Petitioner, Ronald Waymire (claimant), seeks review of a final order of the Industrial Claim Appeals Panel (Panel) which affirmed an order of the Administrative Law Judge (ALJ) denying his claim for medical impairment benefits. We affirm.

The parties stipulated to the pertinent facts. As a result of an industrial injury in November 1991, the City of Las Animas and Colorado Compensation Insurance Authority (collectively CCIA) admitted that claimant is permanently and totally disabled. Claimant agreed with this admission and CCIA began paying permanent total disability benefits.

Additionally, claimant's treating physician opined that the claimant has a one hundred percent medical impairment resulting from the industrial injury.
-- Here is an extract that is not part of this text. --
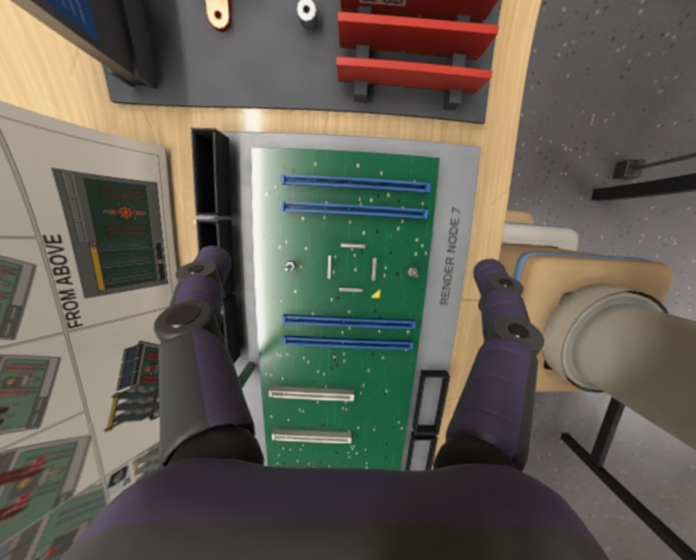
After an independent medical examination (IME) performed pursuant to § 8-42-107(8), C.R.S. (1995 Cum.Supp.), the IME physician opined that the claimant has a ninety-seven percent medical impairment. The parties stipulated to this rating.

Under these circumstances, the claimant argued to an ALJ that he should be entitled to receive contemporaneous payment of permanent total disability benefits under § 8-42-111, C.R.S. (1995 Cum.Supp.) and "medical impairment benefits" under § 8-42-107(8)(d), C.R.S. (1995 Cum.Supp.). The ALJ concluded, however, that "medical impairment benefits" awarded under § 8-42-107(8) are a form of "permanent partial disability benefits." Relying on Kehm v. Continental Grain, 756 P.2d 381 (Colo.App.1987), the ALJ concluded that a contemporaneous award of permanent total disability benefits and medical impairment benefits was not permissible and denied claimant's claim in that regard. The Panel affirmed the ALJ and this appeal followed.
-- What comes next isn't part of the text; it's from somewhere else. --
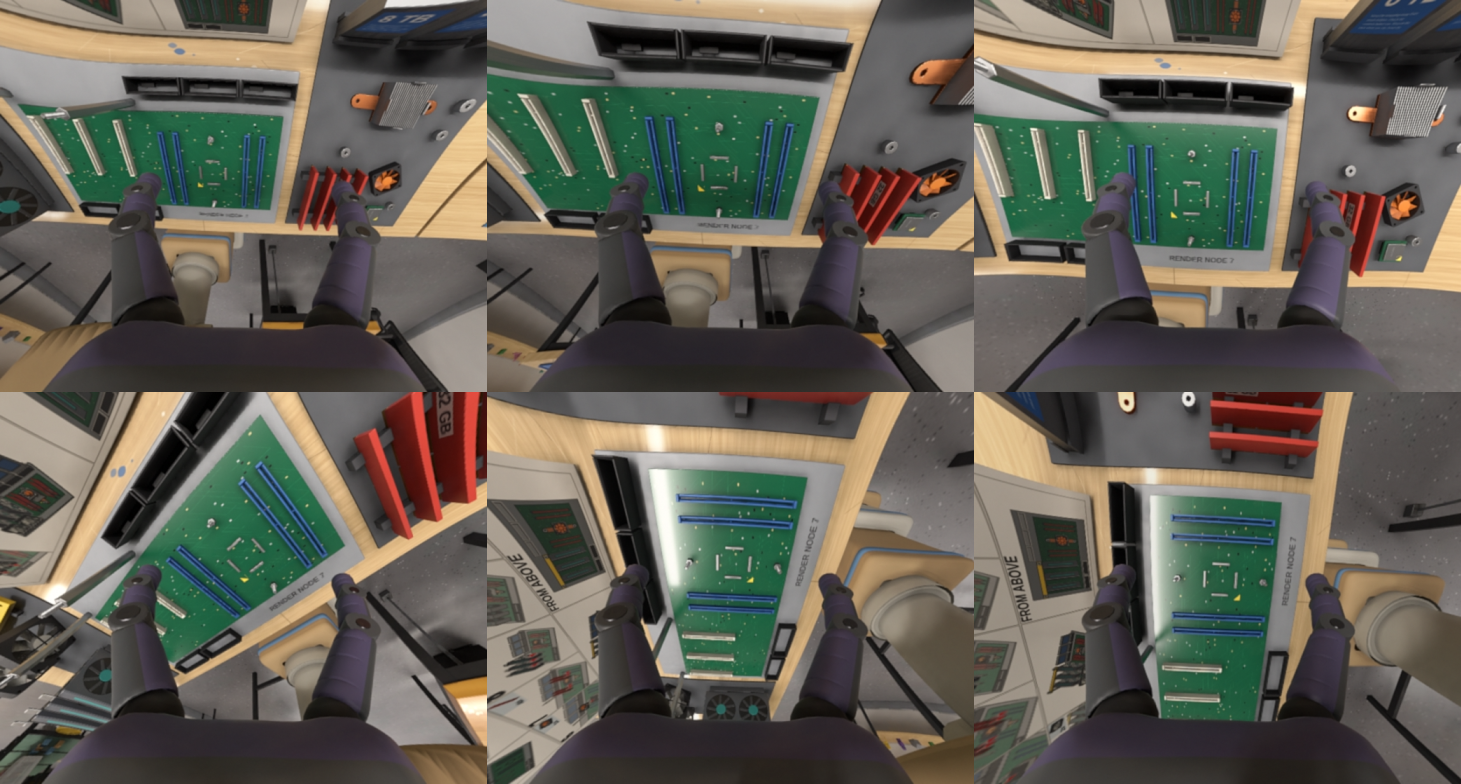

On appeal, claimant contends that the ALJ erred in denying his claim for a simultaneous award of medical impairment and permanent total disability benefits. We disagree.

In Kehm v. Continental Grain, supra, a division of this court held that a claimant was not entitled to a simultaneous award of permanent partial disability and permanent total disability benefits. The division reasoned that it was theoretically impossible to be more than totally disabled and that simultaneous awards could induce malingering by making it more profitable to be disabled than to work.

Here, claimant argues, in essence, that the rationale underlying Kehm was that both permanent partial and permanent total disability benefits compensated a claimant for the same loss, i.e., loss of earning capacity. Thus, a simultaneous award of both benefits would constitute double compensation for the same loss. However, claimant distinguishes Kehm from his situation.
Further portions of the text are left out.